Two more professors join Rossier, adding expertise in language learning and motivation

In total, five new faculty members are starting at the school this year

In September, USC Rossier welcomed three new faculty members: Yasemin-Copur Gencturk, Julie Posselt and David Quinn. Two more faculty members have now also been added to the school, as well as two postdoctoral scholars:

Ekaterina Moore Ekaterina Moore joins Rossier as an assistant professor specializing in second language learning.  Her interests are in social aspects of second language acquisition, identity construction in language classrooms, classroom language socialization, and heritage language education.
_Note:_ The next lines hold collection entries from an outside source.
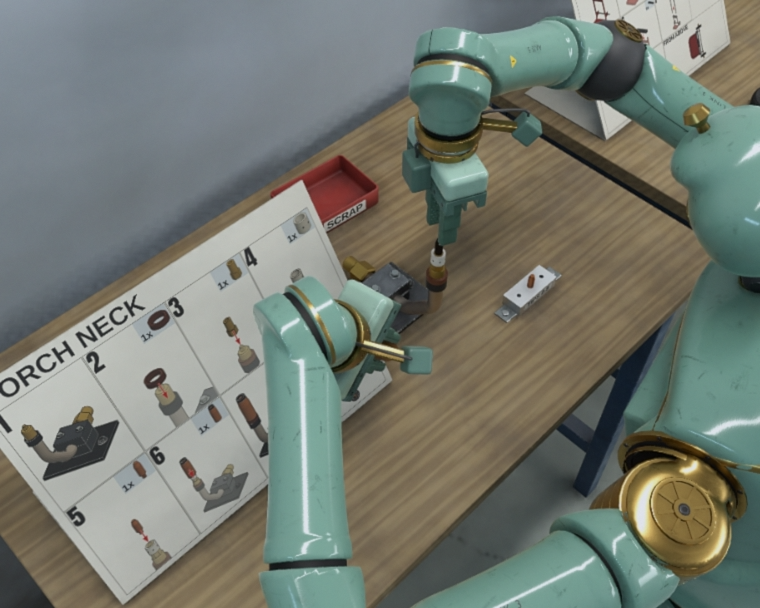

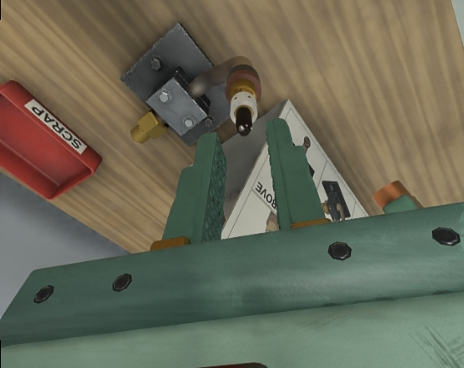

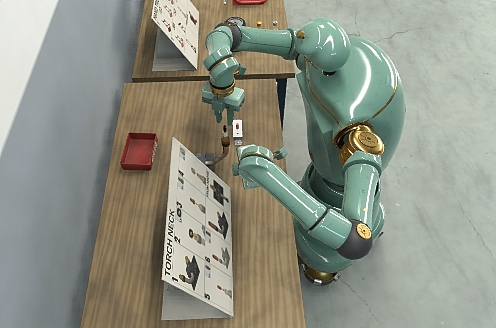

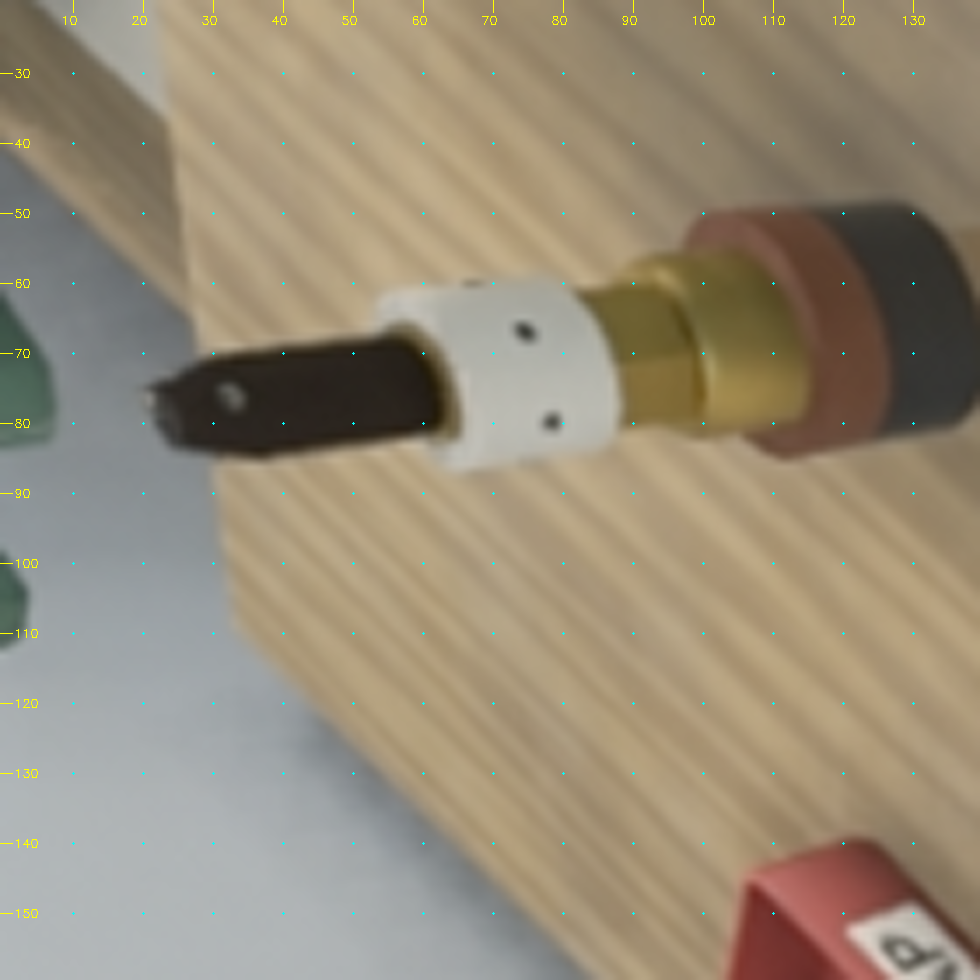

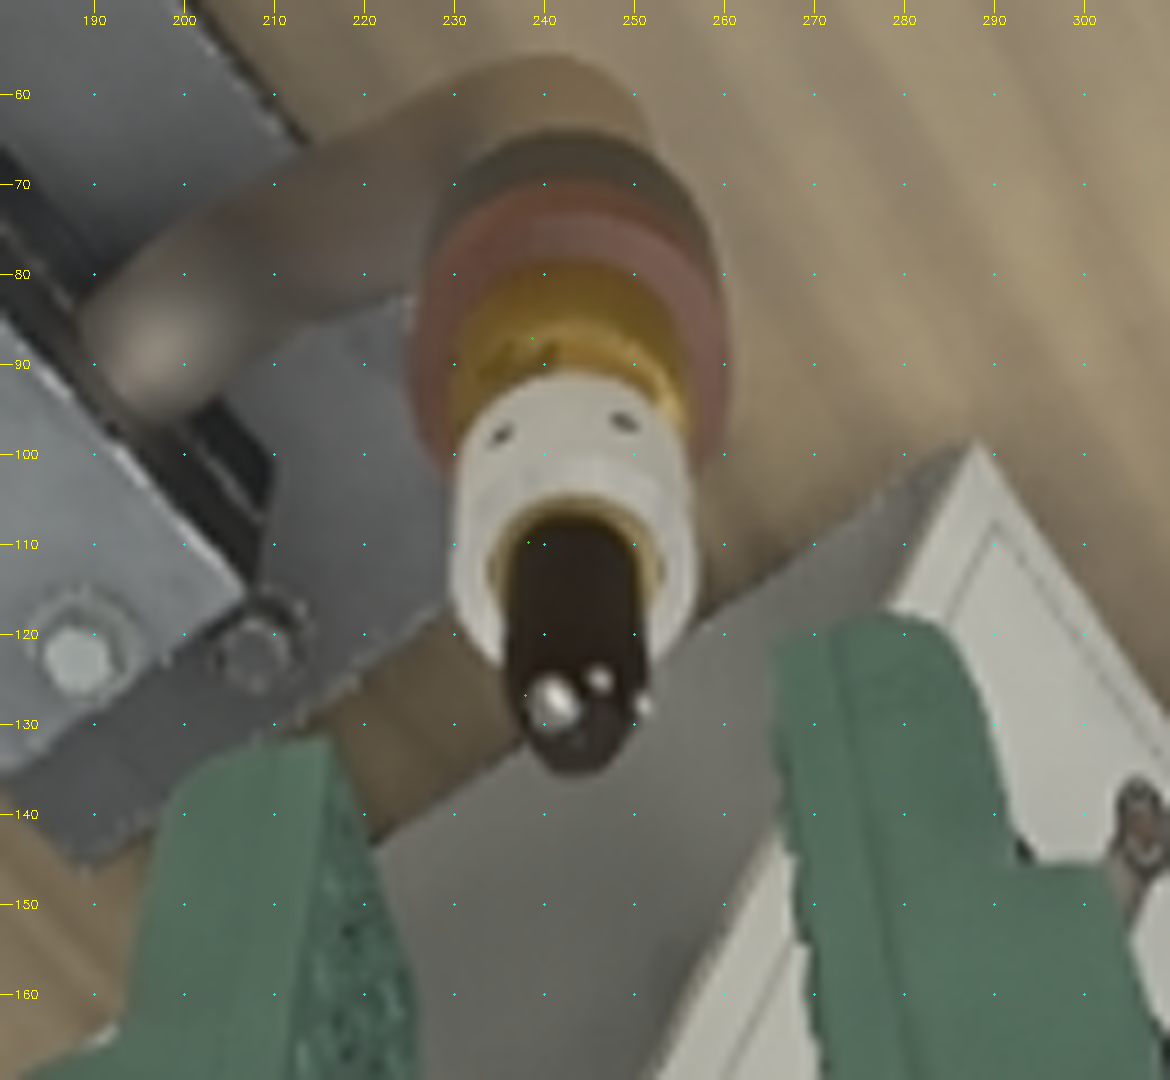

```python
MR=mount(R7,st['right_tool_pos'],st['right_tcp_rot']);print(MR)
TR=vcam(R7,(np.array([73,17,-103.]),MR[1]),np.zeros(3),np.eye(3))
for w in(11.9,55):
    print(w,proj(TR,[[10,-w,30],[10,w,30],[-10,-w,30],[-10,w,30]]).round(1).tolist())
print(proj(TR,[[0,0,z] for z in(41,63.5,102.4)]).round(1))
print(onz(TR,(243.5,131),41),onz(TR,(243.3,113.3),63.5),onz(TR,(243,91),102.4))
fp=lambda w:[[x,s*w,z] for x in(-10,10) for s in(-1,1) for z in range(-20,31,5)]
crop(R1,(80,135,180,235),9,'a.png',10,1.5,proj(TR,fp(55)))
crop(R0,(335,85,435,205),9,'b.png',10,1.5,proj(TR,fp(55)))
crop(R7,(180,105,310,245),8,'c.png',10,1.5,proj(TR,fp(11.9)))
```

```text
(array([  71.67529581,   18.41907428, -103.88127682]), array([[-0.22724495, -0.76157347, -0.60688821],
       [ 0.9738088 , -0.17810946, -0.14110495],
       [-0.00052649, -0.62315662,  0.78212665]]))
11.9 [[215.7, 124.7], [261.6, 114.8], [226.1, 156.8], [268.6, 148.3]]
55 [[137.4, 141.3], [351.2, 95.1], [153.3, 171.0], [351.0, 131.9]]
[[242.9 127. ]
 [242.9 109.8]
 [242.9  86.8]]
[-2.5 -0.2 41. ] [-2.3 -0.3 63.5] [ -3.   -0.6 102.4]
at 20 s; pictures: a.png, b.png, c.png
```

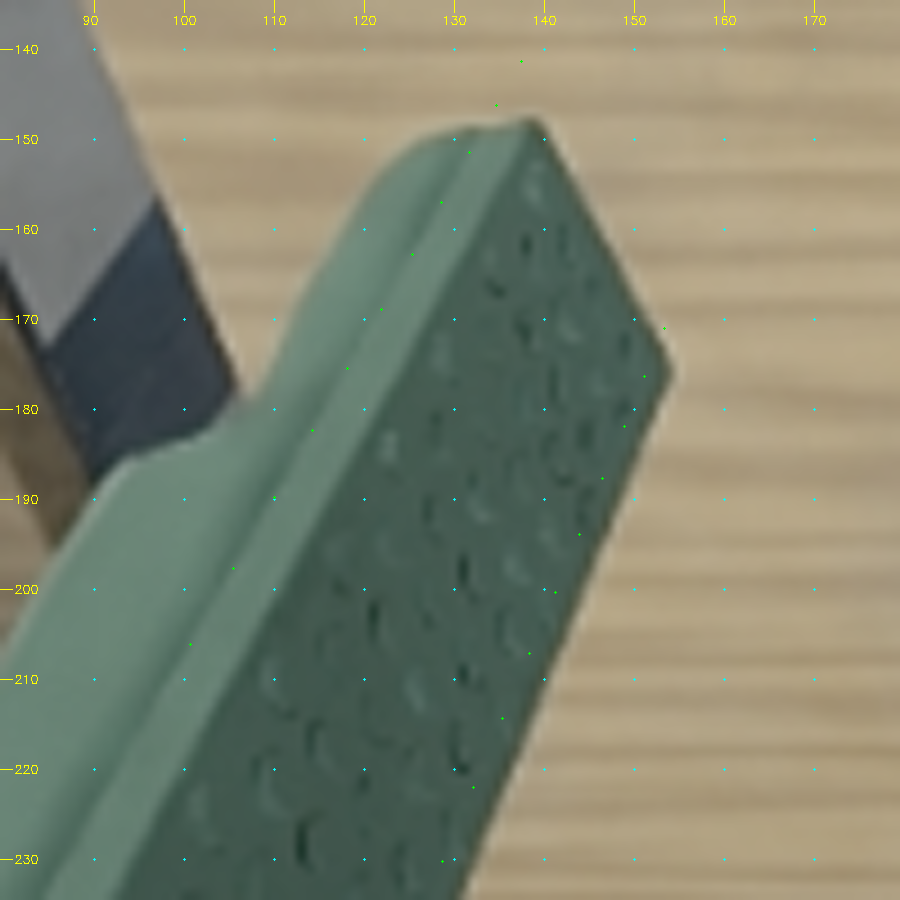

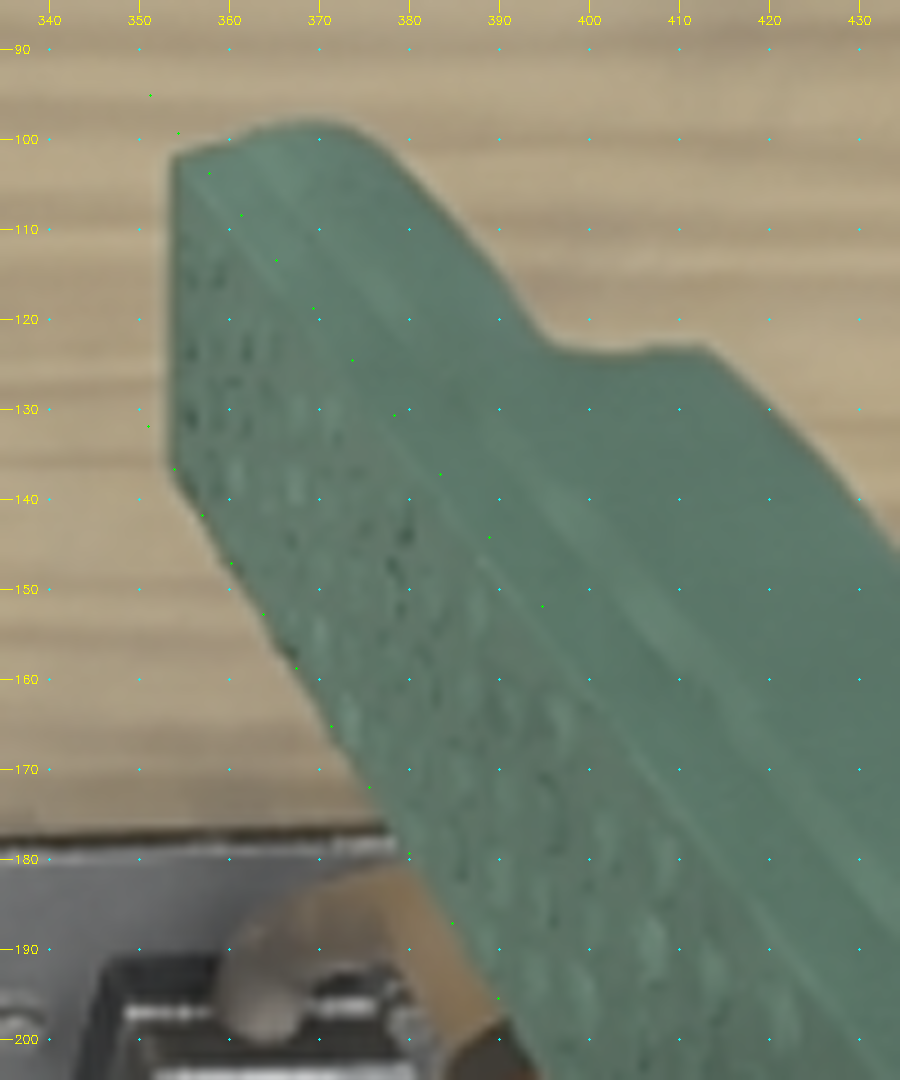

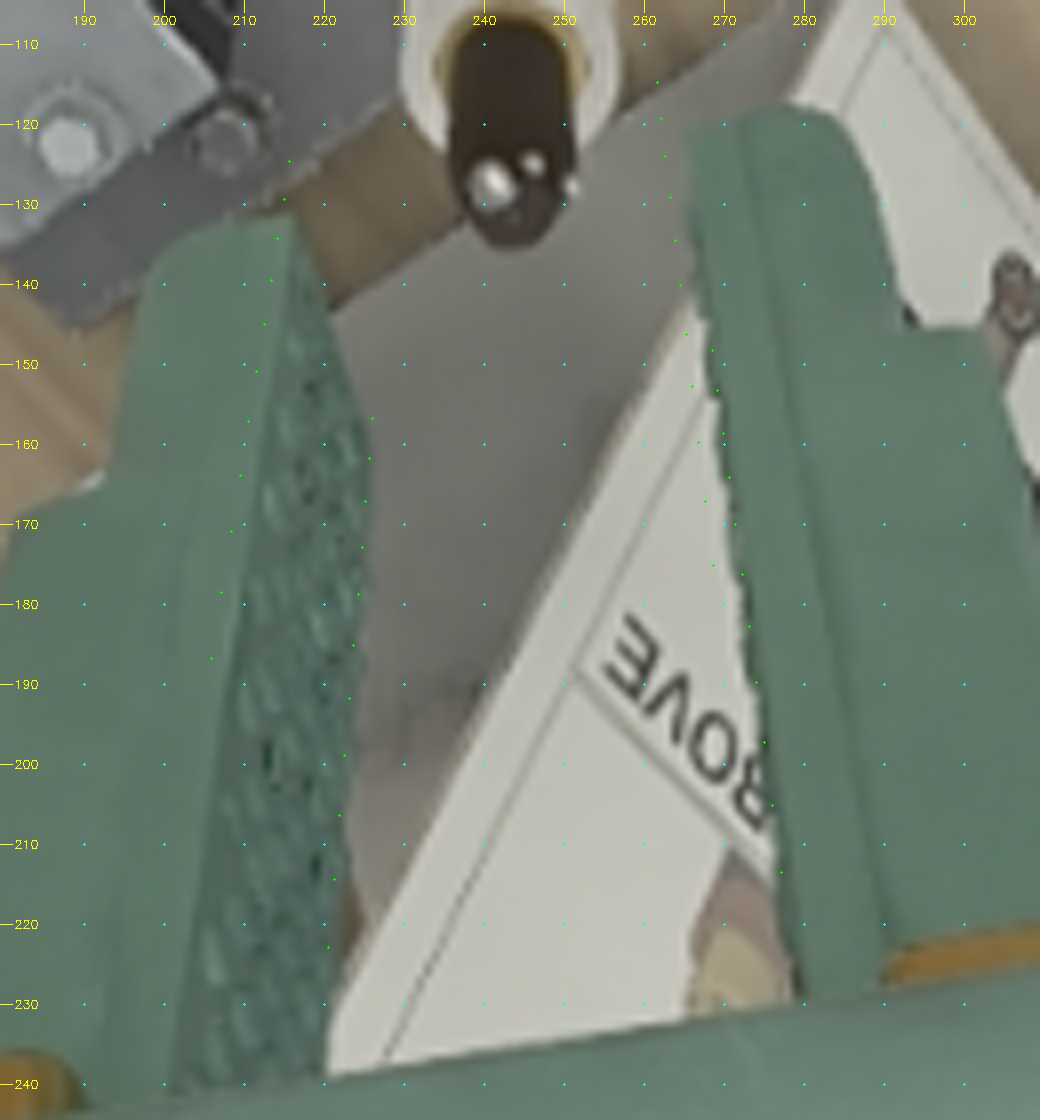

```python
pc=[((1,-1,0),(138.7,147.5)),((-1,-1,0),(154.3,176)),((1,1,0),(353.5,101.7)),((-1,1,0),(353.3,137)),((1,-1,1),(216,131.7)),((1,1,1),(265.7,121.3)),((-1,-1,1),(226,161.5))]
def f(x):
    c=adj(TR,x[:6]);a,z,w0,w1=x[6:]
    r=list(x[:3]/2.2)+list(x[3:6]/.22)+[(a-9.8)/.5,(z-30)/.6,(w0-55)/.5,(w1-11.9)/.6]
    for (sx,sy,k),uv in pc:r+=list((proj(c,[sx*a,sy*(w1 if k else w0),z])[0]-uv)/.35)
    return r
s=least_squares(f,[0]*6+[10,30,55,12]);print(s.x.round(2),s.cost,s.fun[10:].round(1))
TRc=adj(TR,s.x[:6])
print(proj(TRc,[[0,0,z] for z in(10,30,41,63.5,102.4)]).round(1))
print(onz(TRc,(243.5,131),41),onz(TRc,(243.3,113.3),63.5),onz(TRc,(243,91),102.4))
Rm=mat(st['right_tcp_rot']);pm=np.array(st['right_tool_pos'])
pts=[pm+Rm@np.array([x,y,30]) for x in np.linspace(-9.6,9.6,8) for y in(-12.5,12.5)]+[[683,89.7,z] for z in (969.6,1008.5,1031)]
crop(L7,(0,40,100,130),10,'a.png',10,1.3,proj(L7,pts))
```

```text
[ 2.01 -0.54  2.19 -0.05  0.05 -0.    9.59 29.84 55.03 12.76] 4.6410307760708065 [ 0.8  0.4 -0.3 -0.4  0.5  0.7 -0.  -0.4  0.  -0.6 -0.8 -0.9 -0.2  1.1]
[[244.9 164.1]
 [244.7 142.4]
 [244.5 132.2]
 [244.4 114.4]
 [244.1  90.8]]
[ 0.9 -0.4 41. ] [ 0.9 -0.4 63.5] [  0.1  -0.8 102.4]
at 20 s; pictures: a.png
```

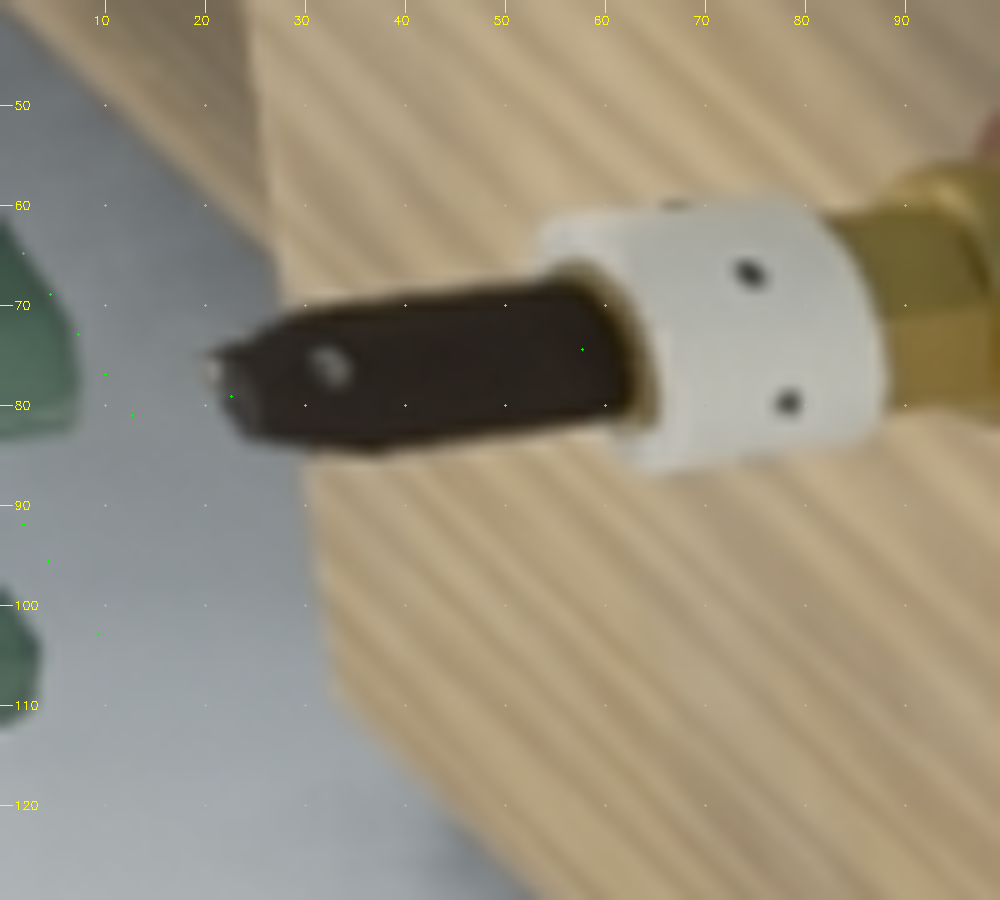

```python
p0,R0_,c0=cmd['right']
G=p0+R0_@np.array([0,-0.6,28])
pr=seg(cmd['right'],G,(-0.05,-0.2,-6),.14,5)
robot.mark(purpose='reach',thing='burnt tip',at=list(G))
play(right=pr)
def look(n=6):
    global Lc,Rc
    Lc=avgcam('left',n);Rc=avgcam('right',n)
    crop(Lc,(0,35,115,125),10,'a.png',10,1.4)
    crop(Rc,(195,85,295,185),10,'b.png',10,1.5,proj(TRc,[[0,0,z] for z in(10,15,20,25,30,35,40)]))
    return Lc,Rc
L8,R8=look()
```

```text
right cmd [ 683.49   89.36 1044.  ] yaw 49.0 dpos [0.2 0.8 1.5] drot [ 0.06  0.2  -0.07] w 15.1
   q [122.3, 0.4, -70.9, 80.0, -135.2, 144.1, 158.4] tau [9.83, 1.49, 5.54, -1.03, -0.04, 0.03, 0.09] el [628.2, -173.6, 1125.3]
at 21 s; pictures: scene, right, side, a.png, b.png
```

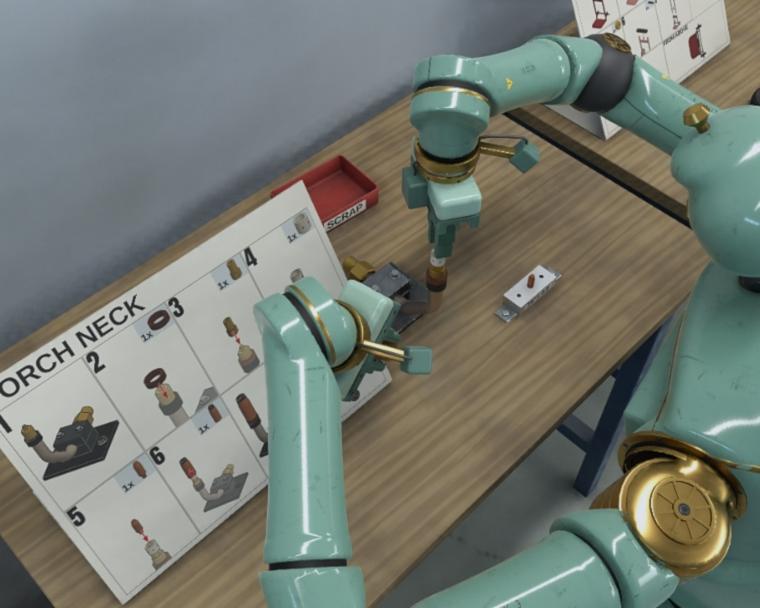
Before joining Rossier as an assistant professor, she was an adjunct assistant professor at the Rossier MAT-TESOL program, teaching classes in second language learning theories, social foundations of second language learning and teaching, foundations of applied linguistics for TESOL, and technology in language teaching and curriculum design. Moore earned her PhD in applied linguistics from UCLA specializing in classroom discourse analysis. Her research can be found in Linguistics and Education, Text and Talk and Pragmatics and Society.

Erika A. Patall Erika A. Patall will join USC Rossier in January as an associate professor of education. She received her bachelor degree in psychology at McGill University in 2003 and her PhD in social psychology from Duke University in 2009. Broadly, Patall is interested in the interface between social psychological theory and education. Her research interests include the determinants and development of motivation, the role of choice and autonomy in motivation and achievement, how the activities of children outside of school (including homework and parental involvement) influence their motivation and academic achievement, and the development and use of meta-analytic methods in social science research.

Patall has published numerous articles in prestigious journals including Psychological Bulletin, Journal of Educational Psychology, Review of Educational Research, Contemporary Educational Psychology, Psychological Methods and Educational Psychology Review, among many others. She currently holds a grant from IES to conduct a comprehensive research synthesis examining the effects of classroom structure on students’ motivation, engagement and achievement.

She was a recipient of the American Educational Research Association Division C (Learning and Instruction) Outstanding Early Career Scholar Award in 2015 and a co-recipient of the American Educational Research Association Review of Research Award in 2007.

Patall is currently an associate professor at the University of Texas at Austin.

Stephen AguiIar Stephen AguiIar is a Provost Postdoctoral Scholar for Faculty Diversity in Informatics and Digital Knowledge at Rossier. His areas of expertise include motivation and self-regulated learning as they relate to the design and implementation of educational technologies. He specializes in learning analytics, data visualizations and gameful approaches to teaching and learning.

His research focuses on the design, efficacy and motivational implications of learning analytics-based applications, and how they can be used in ways that promote social justice and educational achievement among ethnic and racial minority students. Specifically, Aguilar studies how data visualizations of academic achievement influence students’ academic motivation and self-regulated learning strategies. He has recently been awarded funding from AERA to study how Hispanic students’ sense of control contributes to their post-secondary achievement and aspirations.

Aguilar received a bachelor degree in philosophy and psychology from Georgetown University, an MA in the humanities (philosophy) from the University of Chicago, and a PhD in Education and Psychology from the University of Michigan. Previously, he taught sixth and seventh grade in East Palo Alto, California and served as a the Director of Institute Technology for Teach For America-Los Angeles’s summer institute.

Michelle Hall Michelle Hall PhD ’16 is a postdoctoral scholar at USC Rossier, earning her doctorate in the politics of education with a specific focus on equity, community engagement, expanding accountability reforms and governance. Her research grows out of her past work in workforce investment policy and as a public school and university educator, and examines the ways in which power and politics affect and are affected by education reform policies.

Hall’s most recent research focuses on the politics of finance and accountability reforms in California. Michelle has been an active researcher with Policy Analysis for California Education (PACE) since 2012, contributing to the development and analysis of annual voter polls and policy briefs. Under the auspices of PACE, Michelle has been an ongoing member of a statewide research team documenting the impact and early implementation of the Local Control Funding Formula (LCFF) in California.

Michelle is also a member of the statewide research team investigating the ways in which new accountability systems including measures of students’ social-emotional learning and school culture and climate, are being interpreted and implemented in the CORE Districts in California.